Download or read book Mirabai written by Nancy M. Martin and published by Oxford University Press. This book was released on 2023-07-11 with total page 401 pages. Available in PDF, EPUB and Kindle. Book excerpt: Mirabai, an iconic sixteenth-century Indian poet-saint, is renowned for her unwavering love of God, her disregard for social hierarchies and gendered notions of honor and shame, and her challenge to familial, feudal, and religious authorities. Defying attempts to constrain and even kill her, she could not be silenced. Though verifiable facts regarding her life are few, her fame spread across social, linguistic, and religious boundaries, and stories about her multiplied across the subcontinent and the centuries.

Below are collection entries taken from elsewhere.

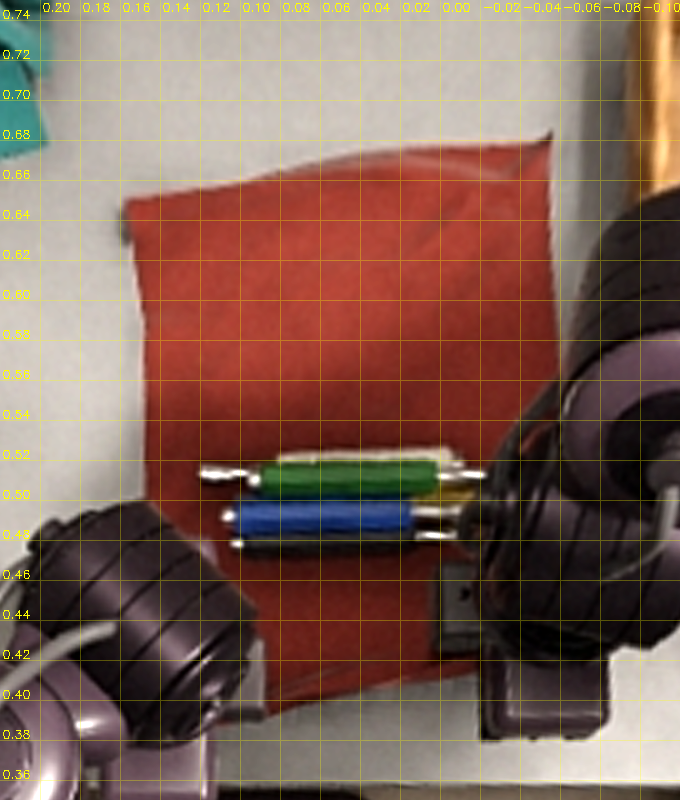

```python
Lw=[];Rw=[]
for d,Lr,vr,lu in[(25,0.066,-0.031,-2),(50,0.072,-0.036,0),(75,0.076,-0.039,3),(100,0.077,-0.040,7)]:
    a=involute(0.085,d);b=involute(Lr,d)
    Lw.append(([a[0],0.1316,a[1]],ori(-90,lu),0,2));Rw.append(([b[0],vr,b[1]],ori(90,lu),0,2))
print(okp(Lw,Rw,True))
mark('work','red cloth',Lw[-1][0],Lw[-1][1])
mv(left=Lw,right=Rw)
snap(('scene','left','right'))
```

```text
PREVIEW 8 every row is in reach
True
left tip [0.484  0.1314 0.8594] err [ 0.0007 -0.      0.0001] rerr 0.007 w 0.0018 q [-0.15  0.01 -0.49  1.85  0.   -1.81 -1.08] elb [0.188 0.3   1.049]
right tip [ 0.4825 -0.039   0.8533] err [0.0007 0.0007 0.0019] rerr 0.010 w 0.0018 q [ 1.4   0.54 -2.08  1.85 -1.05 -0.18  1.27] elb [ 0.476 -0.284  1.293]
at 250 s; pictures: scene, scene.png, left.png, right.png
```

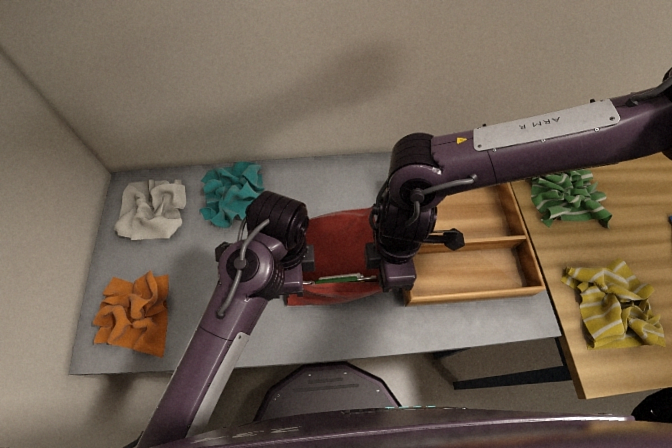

In Mirabai, Nancy M. Martin traces the story of this immensely popular Indian saint from the earliest manuscript references to her through colonial and nationalist developments to scholarly and popular portrayals in the decades leading up to Indian independence. This book examines Mirabai's place as both insider and outsider to the developing strands of devotional Hinduism and her role in contested terrain of debates around the education and independence of women and the crafting of Indian and Hindu identities. Mirabai offers a comprehensive and multi-layered portrait of this remarkable and still controversial woman, who continues to be a source of inspiration and catalyst for self-actualization for spiritual seekers, artists, activists, and so many others in India and around the world today.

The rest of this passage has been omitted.